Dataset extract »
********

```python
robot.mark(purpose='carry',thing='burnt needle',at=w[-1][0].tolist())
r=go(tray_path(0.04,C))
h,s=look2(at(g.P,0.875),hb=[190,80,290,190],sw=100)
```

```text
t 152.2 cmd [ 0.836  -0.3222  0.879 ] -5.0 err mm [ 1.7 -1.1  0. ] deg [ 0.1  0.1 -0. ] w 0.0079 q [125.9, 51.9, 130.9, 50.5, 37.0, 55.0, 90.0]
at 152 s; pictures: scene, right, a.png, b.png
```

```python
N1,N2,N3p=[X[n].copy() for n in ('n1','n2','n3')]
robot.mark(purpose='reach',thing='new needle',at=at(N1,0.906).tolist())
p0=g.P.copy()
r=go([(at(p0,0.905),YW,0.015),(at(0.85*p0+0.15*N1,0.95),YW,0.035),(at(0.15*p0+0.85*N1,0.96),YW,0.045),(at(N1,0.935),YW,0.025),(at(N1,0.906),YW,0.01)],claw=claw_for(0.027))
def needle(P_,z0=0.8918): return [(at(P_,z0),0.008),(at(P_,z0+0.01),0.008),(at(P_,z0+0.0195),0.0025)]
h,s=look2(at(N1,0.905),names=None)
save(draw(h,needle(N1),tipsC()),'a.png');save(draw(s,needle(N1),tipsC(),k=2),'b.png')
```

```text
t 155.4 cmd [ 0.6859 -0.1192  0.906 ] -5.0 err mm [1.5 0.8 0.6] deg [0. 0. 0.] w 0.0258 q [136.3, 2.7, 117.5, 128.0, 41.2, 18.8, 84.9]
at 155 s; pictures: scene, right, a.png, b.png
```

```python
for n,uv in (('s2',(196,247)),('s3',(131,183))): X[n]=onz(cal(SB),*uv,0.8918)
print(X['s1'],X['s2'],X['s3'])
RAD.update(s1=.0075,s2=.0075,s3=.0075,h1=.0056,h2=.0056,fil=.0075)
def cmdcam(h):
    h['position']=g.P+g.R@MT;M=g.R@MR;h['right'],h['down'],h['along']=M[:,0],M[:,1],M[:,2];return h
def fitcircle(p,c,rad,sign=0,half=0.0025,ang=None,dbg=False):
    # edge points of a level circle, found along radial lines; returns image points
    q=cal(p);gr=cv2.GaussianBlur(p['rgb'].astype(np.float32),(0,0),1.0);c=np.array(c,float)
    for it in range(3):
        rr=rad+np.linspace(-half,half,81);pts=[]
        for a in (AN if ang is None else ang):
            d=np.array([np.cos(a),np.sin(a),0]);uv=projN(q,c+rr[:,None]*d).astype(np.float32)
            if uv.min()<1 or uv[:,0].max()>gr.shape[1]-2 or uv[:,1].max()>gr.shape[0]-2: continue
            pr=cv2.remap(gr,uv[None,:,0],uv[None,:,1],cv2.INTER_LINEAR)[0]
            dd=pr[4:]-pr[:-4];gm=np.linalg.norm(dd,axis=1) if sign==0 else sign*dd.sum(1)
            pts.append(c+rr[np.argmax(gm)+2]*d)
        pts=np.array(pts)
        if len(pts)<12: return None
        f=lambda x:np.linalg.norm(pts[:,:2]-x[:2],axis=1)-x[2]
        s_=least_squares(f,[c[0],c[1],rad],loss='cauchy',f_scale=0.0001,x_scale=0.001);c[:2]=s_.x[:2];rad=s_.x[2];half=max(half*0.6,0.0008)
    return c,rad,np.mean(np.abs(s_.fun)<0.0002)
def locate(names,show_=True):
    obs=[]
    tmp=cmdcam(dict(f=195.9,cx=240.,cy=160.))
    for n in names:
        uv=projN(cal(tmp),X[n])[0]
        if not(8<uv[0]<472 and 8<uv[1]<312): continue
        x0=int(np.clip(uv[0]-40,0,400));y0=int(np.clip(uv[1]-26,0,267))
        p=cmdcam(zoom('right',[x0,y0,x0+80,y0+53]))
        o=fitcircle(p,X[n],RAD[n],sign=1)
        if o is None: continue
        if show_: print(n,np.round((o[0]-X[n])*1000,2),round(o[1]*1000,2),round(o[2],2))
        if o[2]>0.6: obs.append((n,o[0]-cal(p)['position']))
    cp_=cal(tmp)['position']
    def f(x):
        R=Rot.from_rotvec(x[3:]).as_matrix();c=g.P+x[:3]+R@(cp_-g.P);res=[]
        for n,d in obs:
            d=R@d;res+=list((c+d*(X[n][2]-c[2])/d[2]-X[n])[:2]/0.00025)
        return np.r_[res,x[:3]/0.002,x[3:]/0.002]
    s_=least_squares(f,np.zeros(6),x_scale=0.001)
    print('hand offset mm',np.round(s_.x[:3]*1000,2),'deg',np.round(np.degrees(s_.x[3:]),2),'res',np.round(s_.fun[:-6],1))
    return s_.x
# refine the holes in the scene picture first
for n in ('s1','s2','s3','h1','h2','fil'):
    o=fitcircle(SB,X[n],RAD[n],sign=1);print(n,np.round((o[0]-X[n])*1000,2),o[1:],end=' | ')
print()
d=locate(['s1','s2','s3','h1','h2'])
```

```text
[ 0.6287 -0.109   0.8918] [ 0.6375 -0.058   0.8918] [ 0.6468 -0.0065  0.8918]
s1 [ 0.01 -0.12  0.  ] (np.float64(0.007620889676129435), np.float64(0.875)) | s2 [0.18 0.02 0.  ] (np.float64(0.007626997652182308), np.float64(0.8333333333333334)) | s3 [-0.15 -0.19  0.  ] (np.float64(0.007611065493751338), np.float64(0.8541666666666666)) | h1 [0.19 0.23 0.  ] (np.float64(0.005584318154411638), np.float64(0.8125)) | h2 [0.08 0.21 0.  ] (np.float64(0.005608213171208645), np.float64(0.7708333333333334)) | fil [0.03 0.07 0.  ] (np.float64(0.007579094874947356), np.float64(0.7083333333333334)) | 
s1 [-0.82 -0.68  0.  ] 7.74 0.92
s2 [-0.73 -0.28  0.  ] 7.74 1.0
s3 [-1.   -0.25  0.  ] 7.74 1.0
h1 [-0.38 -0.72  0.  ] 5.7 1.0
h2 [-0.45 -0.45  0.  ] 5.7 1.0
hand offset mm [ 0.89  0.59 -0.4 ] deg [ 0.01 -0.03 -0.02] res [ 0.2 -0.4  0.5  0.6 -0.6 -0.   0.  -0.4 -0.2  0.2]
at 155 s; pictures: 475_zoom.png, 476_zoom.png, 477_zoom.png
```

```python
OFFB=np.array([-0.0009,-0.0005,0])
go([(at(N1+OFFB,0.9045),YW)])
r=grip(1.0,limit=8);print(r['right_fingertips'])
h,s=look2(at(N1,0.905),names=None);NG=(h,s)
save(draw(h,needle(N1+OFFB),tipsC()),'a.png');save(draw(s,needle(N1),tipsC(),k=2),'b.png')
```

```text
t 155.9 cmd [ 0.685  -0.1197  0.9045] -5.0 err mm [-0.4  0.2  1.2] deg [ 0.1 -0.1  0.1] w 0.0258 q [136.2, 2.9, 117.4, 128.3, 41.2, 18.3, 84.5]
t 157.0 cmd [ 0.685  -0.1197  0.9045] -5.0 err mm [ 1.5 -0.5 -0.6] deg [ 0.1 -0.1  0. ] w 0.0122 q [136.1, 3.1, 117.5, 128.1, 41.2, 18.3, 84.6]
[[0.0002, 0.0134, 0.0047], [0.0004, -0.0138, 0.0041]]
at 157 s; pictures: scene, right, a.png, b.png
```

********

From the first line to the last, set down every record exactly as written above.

```python
robot.mark(purpose='carry',thing='burnt needle',at=w[-1][0].tolist())
r=go(tray_path(0.04,C))
h,s=look2(at(g.P,0.875),hb=[190,80,290,190],sw=100)
```

```text
t 152.2 cmd [ 0.836  -0.3222  0.879 ] -5.0 err mm [ 1.7 -1.1  0. ] deg [ 0.1  0.1 -0. ] w 0.0079 q [125.9, 51.9, 130.9, 50.5, 37.0, 55.0, 90.0]
at 152 s; pictures: scene, right, a.png, b.png
```

```python
N1,N2,N3p=[X[n].copy() for n in ('n1','n2','n3')]
robot.mark(purpose='reach',thing='new needle',at=at(N1,0.906).tolist())
p0=g.P.copy()
r=go([(at(p0,0.905),YW,0.015),(at(0.85*p0+0.15*N1,0.95),YW,0.035),(at(0.15*p0+0.85*N1,0.96),YW,0.045),(at(N1,0.935),YW,0.025),(at(N1,0.906),YW,0.01)],claw=claw_for(0.027))
def needle(P_,z0=0.8918): return [(at(P_,z0),0.008),(at(P_,z0+0.01),0.008),(at(P_,z0+0.0195),0.0025)]
h,s=look2(at(N1,0.905),names=None)
save(draw(h,needle(N1),tipsC()),'a.png');save(draw(s,needle(N1),tipsC(),k=2),'b.png')
```

```text
t 155.4 cmd [ 0.6859 -0.1192  0.906 ] -5.0 err mm [1.5 0.8 0.6] deg [0. 0. 0.] w 0.0258 q [136.3, 2.7, 117.5, 128.0, 41.2, 18.8, 84.9]
at 155 s; pictures: scene, right, a.png, b.png
```

```python
for n,uv in (('s2',(196,247)),('s3',(131,183))): X[n]=onz(cal(SB),*uv,0.8918)
print(X['s1'],X['s2'],X['s3'])
RAD.update(s1=.0075,s2=.0075,s3=.0075,h1=.0056,h2=.0056,fil=.0075)
def cmdcam(h):
    h['position']=g.P+g.R@MT;M=g.R@MR;h['right'],h['down'],h['along']=M[:,0],M[:,1],M[:,2];return h
def fitcircle(p,c,rad,sign=0,half=0.0025,ang=None,dbg=False):
    # edge points of a level circle, found along radial lines; returns image points
    q=cal(p);gr=cv2.GaussianBlur(p['rgb'].astype(np.float32),(0,0),1.0);c=np.array(c,float)
    for it in range(3):
        rr=rad+np.linspace(-half,half,81);pts=[]
        for a in (AN if ang is None else ang):
            d=np.array([np.cos(a),np.sin(a),0]);uv=projN(q,c+rr[:,None]*d).astype(np.float32)
            if uv.min()<1 or uv[:,0].max()>gr.shape[1]-2 or uv[:,1].max()>gr.shape[0]-2: continue
            pr=cv2.remap(gr,uv[None,:,0],uv[None,:,1],cv2.INTER_LINEAR)[0]
            dd=pr[4:]-pr[:-4];gm=np.linalg.norm(dd,axis=1) if sign==0 else sign*dd.sum(1)
            pts.append(c+rr[np.argmax(gm)+2]*d)
        pts=np.array(pts)
        if len(pts)<12: return None
        f=lambda x:np.linalg.norm(pts[:,:2]-x[:2],axis=1)-x[2]
        s_=least_squares(f,[c[0],c[1],rad],loss='cauchy',f_scale=0.0001,x_scale=0.001);c[:2]=s_.x[:2];rad=s_.x[2];half=max(half*0.6,0.0008)
    return c,rad,np.mean(np.abs(s_.fun)<0.0002)
def locate(names,show_=True):
    obs=[]
    tmp=cmdcam(dict(f=195.9,cx=240.,cy=160.))
    for n in names:
        uv=projN(cal(tmp),X[n])[0]
        if not(8<uv[0]<472 and 8<uv[1]<312): continue
        x0=int(np.clip(uv[0]-40,0,400));y0=int(np.clip(uv[1]-26,0,267))
        p=cmdcam(zoom('right',[x0,y0,x0+80,y0+53]))
        o=fitcircle(p,X[n],RAD[n],sign=1)
        if o is None: continue
        if show_: print(n,np.round((o[0]-X[n])*1000,2),round(o[1]*1000,2),round(o[2],2))
        if o[2]>0.6: obs.append((n,o[0]-cal(p)['position']))
    cp_=cal(tmp)['position']
    def f(x):
        R=Rot.from_rotvec(x[3:]).as_matrix();c=g.P+x[:3]+R@(cp_-g.P);res=[]
        for n,d in obs:
            d=R@d;res+=list((c+d*(X[n][2]-c[2])/d[2]-X[n])[:2]/0.00025)
        return np.r_[res,x[:3]/0.002,x[3:]/0.002]
    s_=least_squares(f,np.zeros(6),x_scale=0.001)
    print('hand offset mm',np.round(s_.x[:3]*1000,2),'deg',np.round(np.degrees(s_.x[3:]),2),'res',np.round(s_.fun[:-6],1))
    return s_.x
# refine the holes in the scene picture first
for n in ('s1','s2','s3','h1','h2','fil'):
    o=fitcircle(SB,X[n],RAD[n],sign=1);print(n,np.round((o[0]-X[n])*1000,2),o[1:],end=' | ')
print()
d=locate(['s1','s2','s3','h1','h2'])
```

```text
[ 0.6287 -0.109   0.8918] [ 0.6375 -0.058   0.8918] [ 0.6468 -0.0065  0.8918]
s1 [ 0.01 -0.12  0.  ] (np.float64(0.007620889676129435), np.float64(0.875)) | s2 [0.18 0.02 0.  ] (np.float64(0.007626997652182308), np.float64(0.8333333333333334)) | s3 [-0.15 -0.19  0.  ] (np.float64(0.007611065493751338), np.float64(0.8541666666666666)) | h1 [0.19 0.23 0.  ] (np.float64(0.005584318154411638), np.float64(0.8125)) | h2 [0.08 0.21 0.  ] (np.float64(0.005608213171208645), np.float64(0.7708333333333334)) | fil [0.03 0.07 0.  ] (np.float64(0.007579094874947356), np.float64(0.7083333333333334)) | 
s1 [-0.82 -0.68  0.  ] 7.74 0.92
s2 [-0.73 -0.28  0.  ] 7.74 1.0
s3 [-1.   -0.25  0.  ] 7.74 1.0
h1 [-0.38 -0.72  0.  ] 5.7 1.0
h2 [-0.45 -0.45  0.  ] 5.7 1.0
hand offset mm [ 0.89  0.59 -0.4 ] deg [ 0.01 -0.03 -0.02] res [ 0.2 -0.4  0.5  0.6 -0.6 -0.   0.  -0.4 -0.2  0.2]
at 155 s; pictures: 475_zoom.png, 476_zoom.png, 477_zoom.png
```

```python
OFFB=np.array([-0.0009,-0.0005,0])
go([(at(N1+OFFB,0.9045),YW)])
r=grip(1.0,limit=8);print(r['right_fingertips'])
h,s=look2(at(N1,0.905),names=None);NG=(h,s)
save(draw(h,needle(N1+OFFB),tipsC()),'a.png');save(draw(s,needle(N1),tipsC(),k=2),'b.png')
```

```text
t 155.9 cmd [ 0.685  -0.1197  0.9045] -5.0 err mm [-0.4  0.2  1.2] deg [ 0.1 -0.1  0.1] w 0.0258 q [136.2, 2.9, 117.4, 128.3, 41.2, 18.3, 84.5]
t 157.0 cmd [ 0.685  -0.1197  0.9045] -5.0 err mm [ 1.5 -0.5 -0.6] deg [ 0.1 -0.1  0. ] w 0.0122 q [136.1, 3.1, 117.5, 128.1, 41.2, 18.3, 84.6]
[[0.0002, 0.0134, 0.0047], [0.0004, -0.0138, 0.0041]]
at 157 s; pictures: scene, right, a.png, b.png
```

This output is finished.